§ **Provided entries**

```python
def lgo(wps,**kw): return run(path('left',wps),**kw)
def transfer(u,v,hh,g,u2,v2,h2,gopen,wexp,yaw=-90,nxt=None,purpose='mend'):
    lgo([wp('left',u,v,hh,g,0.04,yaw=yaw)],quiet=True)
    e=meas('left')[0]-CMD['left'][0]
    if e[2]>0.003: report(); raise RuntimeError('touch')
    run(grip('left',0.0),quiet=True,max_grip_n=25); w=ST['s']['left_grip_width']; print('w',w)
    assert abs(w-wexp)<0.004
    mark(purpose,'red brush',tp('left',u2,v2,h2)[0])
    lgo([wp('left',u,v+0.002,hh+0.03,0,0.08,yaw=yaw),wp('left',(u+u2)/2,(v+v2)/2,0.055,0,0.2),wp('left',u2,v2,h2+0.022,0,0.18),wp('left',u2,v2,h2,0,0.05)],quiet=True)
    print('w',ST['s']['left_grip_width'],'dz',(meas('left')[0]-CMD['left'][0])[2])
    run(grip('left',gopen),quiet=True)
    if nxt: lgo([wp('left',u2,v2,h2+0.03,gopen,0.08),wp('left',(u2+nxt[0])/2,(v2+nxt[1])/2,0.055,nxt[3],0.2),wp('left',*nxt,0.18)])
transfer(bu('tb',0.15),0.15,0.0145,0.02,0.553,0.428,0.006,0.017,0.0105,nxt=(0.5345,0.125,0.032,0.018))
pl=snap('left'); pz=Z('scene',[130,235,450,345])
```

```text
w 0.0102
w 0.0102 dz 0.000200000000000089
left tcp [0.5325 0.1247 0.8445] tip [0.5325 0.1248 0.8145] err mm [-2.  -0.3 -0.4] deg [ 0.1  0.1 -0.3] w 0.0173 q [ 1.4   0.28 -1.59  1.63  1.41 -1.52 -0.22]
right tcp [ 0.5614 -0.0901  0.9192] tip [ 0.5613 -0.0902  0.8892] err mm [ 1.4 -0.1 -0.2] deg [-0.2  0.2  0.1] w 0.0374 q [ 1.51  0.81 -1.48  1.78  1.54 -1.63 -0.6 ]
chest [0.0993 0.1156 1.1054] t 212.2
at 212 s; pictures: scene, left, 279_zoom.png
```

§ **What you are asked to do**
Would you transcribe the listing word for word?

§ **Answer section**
```python
def lgo(wps,**kw): return run(path('left',wps),**kw)
def transfer(u,v,hh,g,u2,v2,h2,gopen,wexp,yaw=-90,nxt=None,purpose='mend'):
    lgo([wp('left',u,v,hh,g,0.04,yaw=yaw)],quiet=True)
    e=meas('left')[0]-CMD['left'][0]
    if e[2]>0.003: report(); raise RuntimeError('touch')
    run(grip('left',0.0),quiet=True,max_grip_n=25); w=ST['s']['left_grip_width']; print('w',w)
    assert abs(w-wexp)<0.004
    mark(purpose,'red brush',tp('left',u2,v2,h2)[0])
    lgo([wp('left',u,v+0.002,hh+0.03,0,0.08,yaw=yaw),wp('left',(u+u2)/2,(v+v2)/2,0.055,0,0.2),wp('left',u2,v2,h2+0.022,0,0.18),wp('left',u2,v2,h2,0,0.05)],quiet=True)
    print('w',ST['s']['left_grip_width'],'dz',(meas('left')[0]-CMD['left'][0])[2])
    run(grip('left',gopen),quiet=True)
    if nxt: lgo([wp('left',u2,v2,h2+0.03,gopen,0.08),wp('left',(u2+nxt[0])/2,(v2+nxt[1])/2,0.055,nxt[3],0.2),wp('left',*nxt,0.18)])
transfer(bu('tb',0.15),0.15,0.0145,0.02,0.553,0.428,0.006,0.017,0.0105,nxt=(0.5345,0.125,0.032,0.018))
pl=snap('left'); pz=Z('scene',[130,235,450,345])
```

```text
w 0.0102
w 0.0102 dz 0.000200000000000089
left tcp [0.5325 0.1247 0.8445] tip [0.5325 0.1248 0.8145] err mm [-2.  -0.3 -0.4] deg [ 0.1  0.1 -0.3] w 0.0173 q [ 1.4   0.28 -1.59  1.63  1.41 -1.52 -0.22]
right tcp [ 0.5614 -0.0901  0.9192] tip [ 0.5613 -0.0902  0.8892] err mm [ 1.4 -0.1 -0.2] deg [-0.2  0.2  0.1] w 0.0374 q [ 1.51  0.81 -1.48  1.78  1.54 -1.63 -0.6 ]
chest [0.0993 0.1156 1.1054] t 212.2
at 212 s; pictures: scene, left, 279_zoom.png
```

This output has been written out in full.